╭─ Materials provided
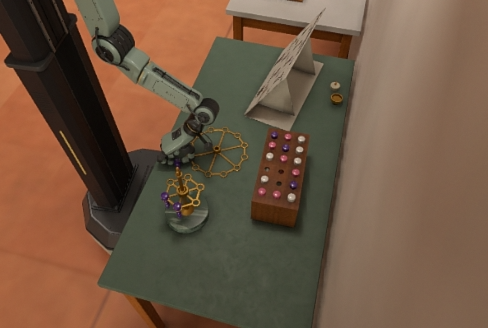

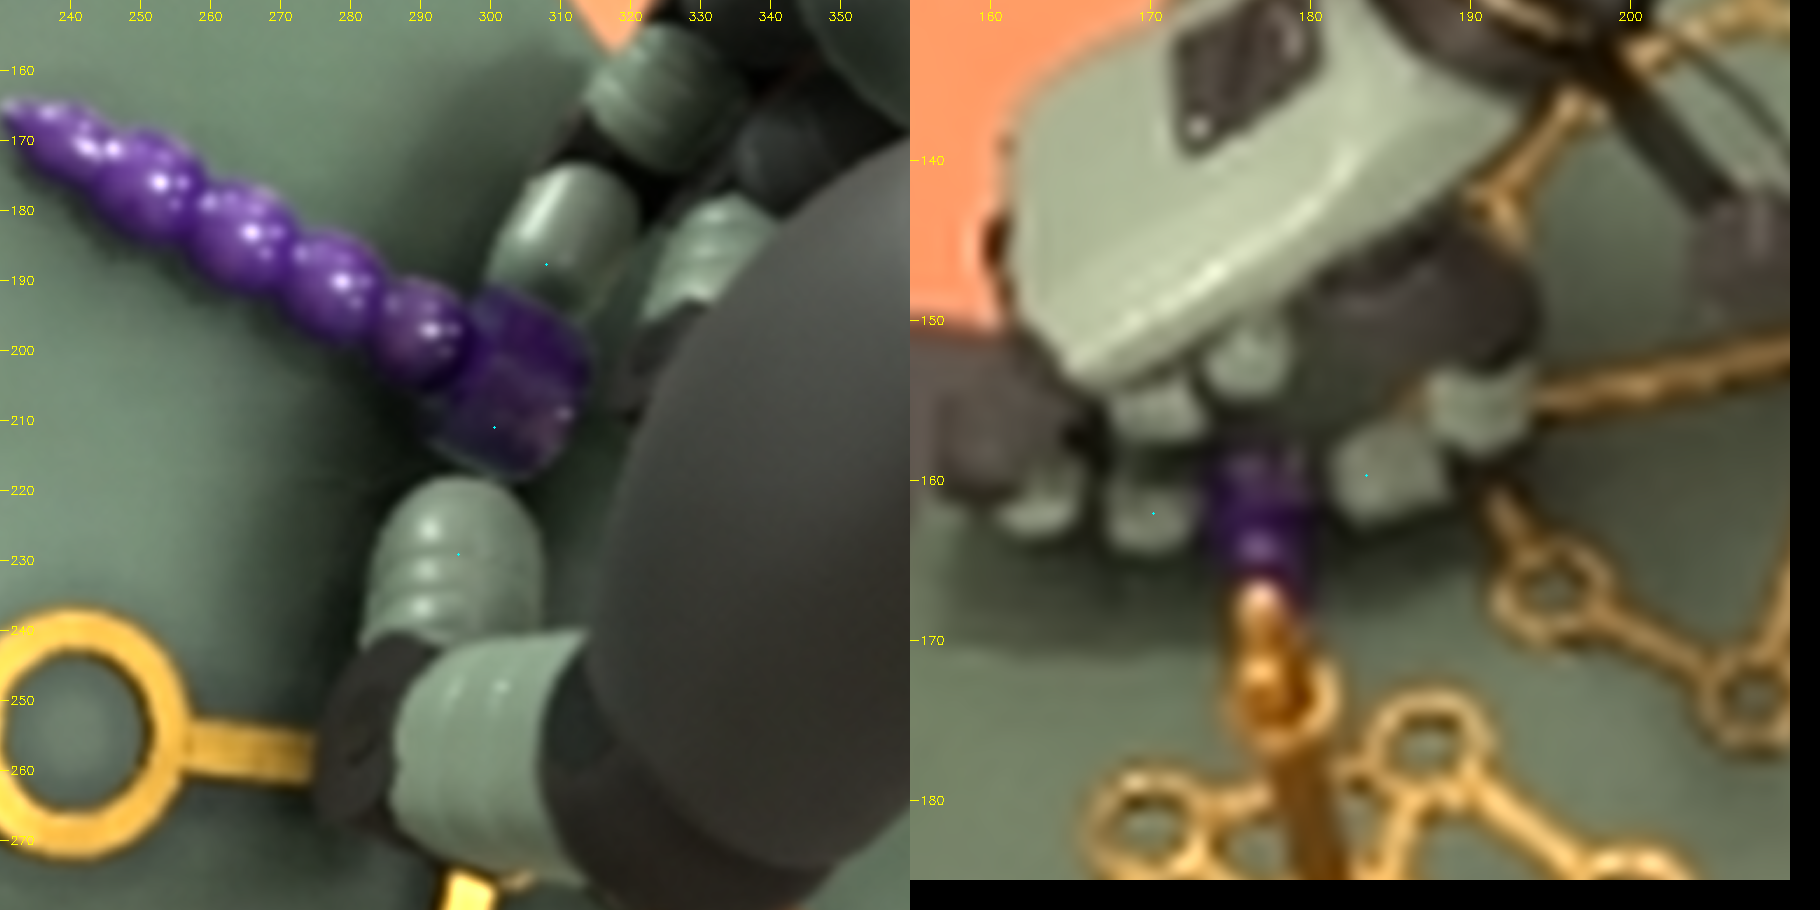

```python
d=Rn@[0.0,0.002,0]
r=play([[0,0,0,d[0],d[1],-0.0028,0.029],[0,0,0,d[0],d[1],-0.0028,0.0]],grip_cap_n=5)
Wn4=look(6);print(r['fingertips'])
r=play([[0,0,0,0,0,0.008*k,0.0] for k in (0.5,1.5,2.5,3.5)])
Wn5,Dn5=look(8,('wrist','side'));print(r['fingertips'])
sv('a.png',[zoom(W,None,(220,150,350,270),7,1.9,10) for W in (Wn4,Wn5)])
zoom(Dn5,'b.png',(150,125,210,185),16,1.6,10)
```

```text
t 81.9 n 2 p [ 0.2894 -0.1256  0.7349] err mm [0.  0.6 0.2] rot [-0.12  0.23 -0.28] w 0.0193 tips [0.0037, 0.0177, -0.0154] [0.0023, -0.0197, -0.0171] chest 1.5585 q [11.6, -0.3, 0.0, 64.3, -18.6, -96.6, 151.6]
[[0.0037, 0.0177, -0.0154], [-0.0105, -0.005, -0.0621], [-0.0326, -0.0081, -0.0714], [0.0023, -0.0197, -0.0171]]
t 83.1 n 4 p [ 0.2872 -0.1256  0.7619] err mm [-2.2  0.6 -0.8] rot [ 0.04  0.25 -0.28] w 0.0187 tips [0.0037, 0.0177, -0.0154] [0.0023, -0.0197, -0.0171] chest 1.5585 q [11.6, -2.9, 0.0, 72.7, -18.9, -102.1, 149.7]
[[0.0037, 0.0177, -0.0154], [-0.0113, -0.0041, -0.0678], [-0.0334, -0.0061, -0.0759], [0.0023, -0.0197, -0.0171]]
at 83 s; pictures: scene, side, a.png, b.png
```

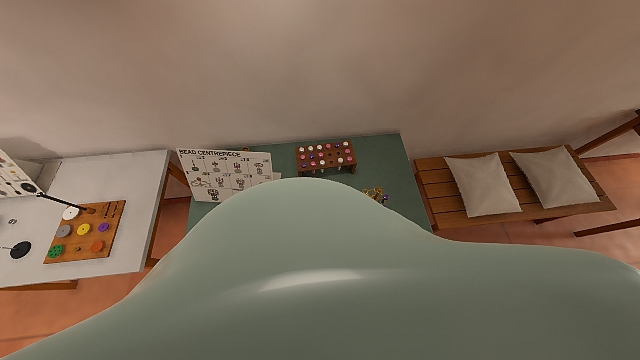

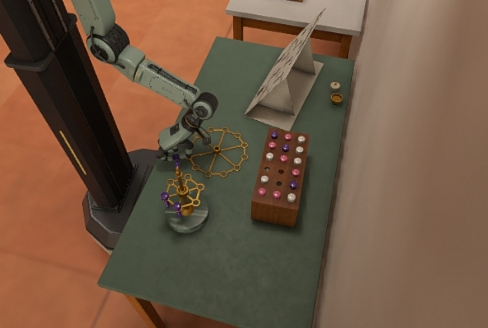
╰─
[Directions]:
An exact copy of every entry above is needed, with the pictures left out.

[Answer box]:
```python
d=Rn@[0.0,0.002,0]
r=play([[0,0,0,d[0],d[1],-0.0028,0.029],[0,0,0,d[0],d[1],-0.0028,0.0]],grip_cap_n=5)
Wn4=look(6);print(r['fingertips'])
r=play([[0,0,0,0,0,0.008*k,0.0] for k in (0.5,1.5,2.5,3.5)])
Wn5,Dn5=look(8,('wrist','side'));print(r['fingertips'])
sv('a.png',[zoom(W,None,(220,150,350,270),7,1.9,10) for W in (Wn4,Wn5)])
zoom(Dn5,'b.png',(150,125,210,185),16,1.6,10)
```

```text
t 81.9 n 2 p [ 0.2894 -0.1256  0.7349] err mm [0.  0.6 0.2] rot [-0.12  0.23 -0.28] w 0.0193 tips [0.0037, 0.0177, -0.0154] [0.0023, -0.0197, -0.0171] chest 1.5585 q [11.6, -0.3, 0.0, 64.3, -18.6, -96.6, 151.6]
[[0.0037, 0.0177, -0.0154], [-0.0105, -0.005, -0.0621], [-0.0326, -0.0081, -0.0714], [0.0023, -0.0197, -0.0171]]
t 83.1 n 4 p [ 0.2872 -0.1256  0.7619] err mm [-2.2  0.6 -0.8] rot [ 0.04  0.25 -0.28] w 0.0187 tips [0.0037, 0.0177, -0.0154] [0.0023, -0.0197, -0.0171] chest 1.5585 q [11.6, -2.9, 0.0, 72.7, -18.9, -102.1, 149.7]
[[0.0037, 0.0177, -0.0154], [-0.0113, -0.0041, -0.0678], [-0.0334, -0.0061, -0.0759], [0.0023, -0.0197, -0.0171]]
at 83 s; pictures: scene, side, a.png, b.png
```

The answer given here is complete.